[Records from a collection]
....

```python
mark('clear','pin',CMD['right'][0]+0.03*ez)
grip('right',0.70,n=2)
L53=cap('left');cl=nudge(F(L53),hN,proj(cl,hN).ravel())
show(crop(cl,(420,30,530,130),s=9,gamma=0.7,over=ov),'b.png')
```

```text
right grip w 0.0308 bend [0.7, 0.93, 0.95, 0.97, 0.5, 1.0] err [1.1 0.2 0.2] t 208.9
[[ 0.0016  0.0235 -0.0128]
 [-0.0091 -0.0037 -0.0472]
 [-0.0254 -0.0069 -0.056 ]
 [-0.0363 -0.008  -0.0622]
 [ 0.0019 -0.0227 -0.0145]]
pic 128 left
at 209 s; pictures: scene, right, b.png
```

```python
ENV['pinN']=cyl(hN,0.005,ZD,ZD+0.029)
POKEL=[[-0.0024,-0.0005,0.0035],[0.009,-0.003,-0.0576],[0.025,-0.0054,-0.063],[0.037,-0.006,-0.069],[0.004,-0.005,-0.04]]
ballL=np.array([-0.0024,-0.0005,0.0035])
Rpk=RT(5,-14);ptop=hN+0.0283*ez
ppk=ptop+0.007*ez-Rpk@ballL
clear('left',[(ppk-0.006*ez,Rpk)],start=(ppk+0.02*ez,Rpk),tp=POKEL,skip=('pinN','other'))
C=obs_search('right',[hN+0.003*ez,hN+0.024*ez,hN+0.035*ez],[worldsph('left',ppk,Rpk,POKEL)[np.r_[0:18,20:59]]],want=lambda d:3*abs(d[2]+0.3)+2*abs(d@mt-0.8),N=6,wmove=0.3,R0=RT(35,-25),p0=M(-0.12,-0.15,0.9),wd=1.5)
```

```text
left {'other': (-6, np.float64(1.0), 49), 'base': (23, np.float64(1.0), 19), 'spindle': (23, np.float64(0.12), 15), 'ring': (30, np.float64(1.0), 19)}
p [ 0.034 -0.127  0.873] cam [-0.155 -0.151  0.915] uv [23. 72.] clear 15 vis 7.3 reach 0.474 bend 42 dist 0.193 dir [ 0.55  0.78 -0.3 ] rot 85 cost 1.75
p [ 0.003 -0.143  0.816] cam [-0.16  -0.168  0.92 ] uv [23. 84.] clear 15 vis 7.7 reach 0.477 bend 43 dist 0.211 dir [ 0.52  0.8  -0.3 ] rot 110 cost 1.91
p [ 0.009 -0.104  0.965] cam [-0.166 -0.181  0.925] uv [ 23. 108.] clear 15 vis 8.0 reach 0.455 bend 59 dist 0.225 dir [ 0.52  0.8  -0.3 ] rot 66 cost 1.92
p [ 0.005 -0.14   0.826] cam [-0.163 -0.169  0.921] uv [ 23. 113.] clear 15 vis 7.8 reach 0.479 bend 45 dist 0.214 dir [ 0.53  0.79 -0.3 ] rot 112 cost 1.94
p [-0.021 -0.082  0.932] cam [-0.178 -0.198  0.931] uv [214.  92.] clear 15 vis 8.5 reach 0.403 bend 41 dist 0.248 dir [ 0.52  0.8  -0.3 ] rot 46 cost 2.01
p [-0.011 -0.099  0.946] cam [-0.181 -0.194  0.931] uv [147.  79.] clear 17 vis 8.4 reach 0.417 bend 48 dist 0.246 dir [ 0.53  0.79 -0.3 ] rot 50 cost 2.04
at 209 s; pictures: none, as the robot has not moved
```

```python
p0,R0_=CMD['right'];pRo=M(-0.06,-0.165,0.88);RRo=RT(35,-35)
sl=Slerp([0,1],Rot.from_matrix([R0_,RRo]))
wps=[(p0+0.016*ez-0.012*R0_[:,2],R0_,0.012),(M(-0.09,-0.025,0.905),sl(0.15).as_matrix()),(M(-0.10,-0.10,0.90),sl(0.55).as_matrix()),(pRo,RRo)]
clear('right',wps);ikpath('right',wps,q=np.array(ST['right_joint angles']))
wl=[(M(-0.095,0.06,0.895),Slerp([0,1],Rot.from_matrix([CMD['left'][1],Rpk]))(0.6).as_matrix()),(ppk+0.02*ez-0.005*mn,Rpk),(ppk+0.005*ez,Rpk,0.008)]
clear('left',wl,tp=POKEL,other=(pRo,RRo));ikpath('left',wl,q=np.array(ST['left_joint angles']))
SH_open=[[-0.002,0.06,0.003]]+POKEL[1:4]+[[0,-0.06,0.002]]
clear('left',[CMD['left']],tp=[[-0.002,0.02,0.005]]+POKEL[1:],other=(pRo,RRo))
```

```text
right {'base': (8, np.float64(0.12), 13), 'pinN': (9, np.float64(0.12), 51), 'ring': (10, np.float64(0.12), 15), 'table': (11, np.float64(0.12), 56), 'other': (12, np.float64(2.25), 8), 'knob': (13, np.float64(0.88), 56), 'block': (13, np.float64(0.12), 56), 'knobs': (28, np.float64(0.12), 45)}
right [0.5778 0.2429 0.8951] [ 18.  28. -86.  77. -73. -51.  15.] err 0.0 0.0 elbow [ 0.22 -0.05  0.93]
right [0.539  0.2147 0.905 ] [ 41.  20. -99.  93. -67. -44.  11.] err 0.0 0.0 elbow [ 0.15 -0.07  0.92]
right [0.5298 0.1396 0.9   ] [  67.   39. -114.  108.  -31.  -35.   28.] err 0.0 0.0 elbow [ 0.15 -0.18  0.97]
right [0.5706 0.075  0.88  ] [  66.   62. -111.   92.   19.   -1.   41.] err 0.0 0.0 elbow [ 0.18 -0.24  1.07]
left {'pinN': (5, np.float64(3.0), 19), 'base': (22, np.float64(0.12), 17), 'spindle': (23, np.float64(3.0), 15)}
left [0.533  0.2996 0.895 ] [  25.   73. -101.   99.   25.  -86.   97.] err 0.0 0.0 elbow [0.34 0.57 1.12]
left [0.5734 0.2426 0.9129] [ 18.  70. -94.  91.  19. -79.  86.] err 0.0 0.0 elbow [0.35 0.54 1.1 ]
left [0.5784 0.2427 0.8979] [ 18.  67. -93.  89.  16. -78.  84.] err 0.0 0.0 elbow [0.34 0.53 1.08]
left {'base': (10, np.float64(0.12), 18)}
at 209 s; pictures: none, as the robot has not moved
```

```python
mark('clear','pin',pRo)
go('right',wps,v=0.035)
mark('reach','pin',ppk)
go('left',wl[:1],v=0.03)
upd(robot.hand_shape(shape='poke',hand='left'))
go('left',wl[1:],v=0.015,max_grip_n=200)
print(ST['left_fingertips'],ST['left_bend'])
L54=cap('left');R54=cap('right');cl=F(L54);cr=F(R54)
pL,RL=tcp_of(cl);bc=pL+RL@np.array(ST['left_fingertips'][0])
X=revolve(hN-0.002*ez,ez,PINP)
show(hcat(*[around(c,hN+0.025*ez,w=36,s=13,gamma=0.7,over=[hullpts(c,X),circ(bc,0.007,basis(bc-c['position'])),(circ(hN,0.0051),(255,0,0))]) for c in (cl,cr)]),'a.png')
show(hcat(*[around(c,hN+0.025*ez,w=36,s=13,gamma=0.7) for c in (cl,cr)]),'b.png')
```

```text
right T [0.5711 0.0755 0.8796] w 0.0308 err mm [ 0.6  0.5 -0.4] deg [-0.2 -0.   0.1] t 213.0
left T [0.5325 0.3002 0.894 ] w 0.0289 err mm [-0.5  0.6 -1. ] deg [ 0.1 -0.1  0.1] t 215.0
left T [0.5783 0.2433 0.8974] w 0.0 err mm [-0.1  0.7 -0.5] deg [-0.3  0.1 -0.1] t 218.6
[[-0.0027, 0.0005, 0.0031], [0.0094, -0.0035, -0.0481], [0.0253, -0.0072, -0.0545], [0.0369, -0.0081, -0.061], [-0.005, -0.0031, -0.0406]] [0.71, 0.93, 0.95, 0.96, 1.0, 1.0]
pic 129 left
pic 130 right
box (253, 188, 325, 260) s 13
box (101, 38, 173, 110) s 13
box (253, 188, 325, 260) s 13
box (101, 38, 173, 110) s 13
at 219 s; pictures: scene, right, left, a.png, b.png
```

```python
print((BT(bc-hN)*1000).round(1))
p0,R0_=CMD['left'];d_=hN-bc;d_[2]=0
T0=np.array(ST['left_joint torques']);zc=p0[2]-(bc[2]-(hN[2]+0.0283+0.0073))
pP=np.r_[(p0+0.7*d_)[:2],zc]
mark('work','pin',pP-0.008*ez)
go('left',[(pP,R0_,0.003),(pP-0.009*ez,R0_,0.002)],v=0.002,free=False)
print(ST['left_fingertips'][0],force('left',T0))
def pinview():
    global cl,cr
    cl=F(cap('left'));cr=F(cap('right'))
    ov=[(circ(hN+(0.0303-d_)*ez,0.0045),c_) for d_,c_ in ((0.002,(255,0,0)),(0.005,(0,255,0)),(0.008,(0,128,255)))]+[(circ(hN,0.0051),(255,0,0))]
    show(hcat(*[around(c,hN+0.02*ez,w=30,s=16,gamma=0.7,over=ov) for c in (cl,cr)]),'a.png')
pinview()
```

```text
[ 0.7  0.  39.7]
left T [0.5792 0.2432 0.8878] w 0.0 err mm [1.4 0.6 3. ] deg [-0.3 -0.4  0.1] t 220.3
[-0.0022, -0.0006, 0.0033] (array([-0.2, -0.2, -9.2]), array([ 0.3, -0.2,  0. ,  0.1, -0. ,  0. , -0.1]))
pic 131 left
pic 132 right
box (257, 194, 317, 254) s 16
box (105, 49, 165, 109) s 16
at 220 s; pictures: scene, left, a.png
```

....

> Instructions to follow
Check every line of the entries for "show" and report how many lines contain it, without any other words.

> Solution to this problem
4